"Degrowth, the project of modernity, and liberal democracy"
by Strunz, Sebastian; Bartkowski, Bartosz (2018)
Critiques of modernity often align with critiques of the existing institutions of liberal democracy. We argue that the degrowth movement can learn from the experience of past critiques of modernity by avoiding their major mistake – that is, (inadvertently) conflating a critique of modernity with a rejection of liberal democratic institutions. Hence, we suggest to frame degrowth as the promotion of new vocabularies within a deliberative account of democracy. Specifically, we proceed in three steps: first, we briefly review some essential critiques of modernity and their stance towards liberal democracy. Second, we illustrate how some of the argumentative patterns within the degrowth literature may inadvertently endanger core values of liberal democracy. Third, we introduce our perspective on a liberal degrowth that aims to fulfil the “unfinished project of modernity”.

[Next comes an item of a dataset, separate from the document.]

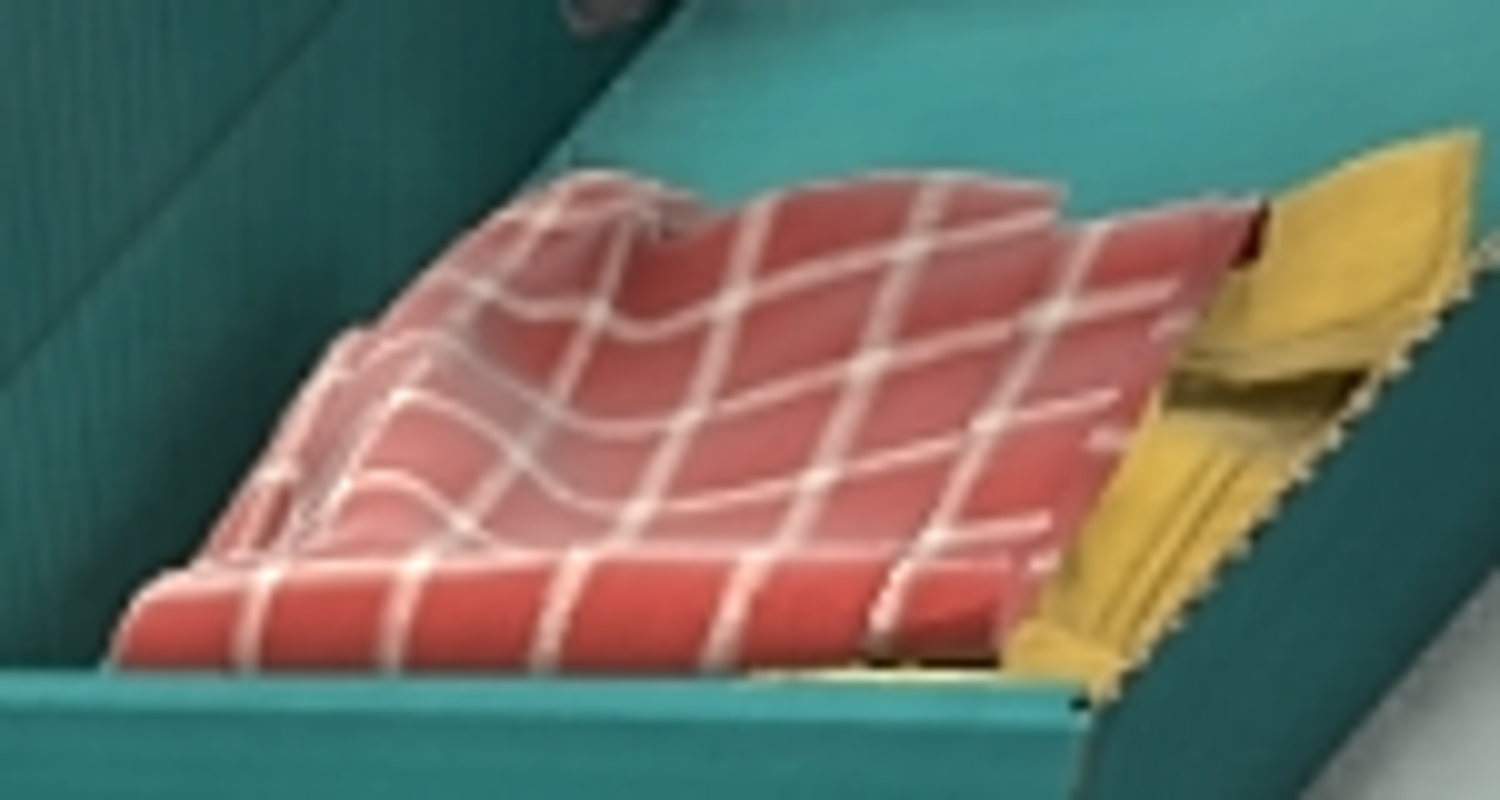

Following Heidegger, there are two basic ways of approaching nature, Hervorkommenlassen and Herausfordern. The first implies that man lets nature reveal itself. Literally, the German word means that humanity does not actively approach nature; rather, she lets nature come out of hiding by itself. Thus, it is a contemplative stance that waits for nature to show what it truly is. By implication, man cannot produce this kind of truth or control the process towards it; it is about meditative thinking and preserving an open attitude. Unfortunately (according to Heidegger), mankind has for a long time embarked on the second way, which refers to humanity's “challenging” of nature. By way of calculative thinking, man successfully attacks and conquers nature. The emergence of modern science is pivotal here, as scientific rationalism facilitated and established this paradigm of control and management. (p.1160)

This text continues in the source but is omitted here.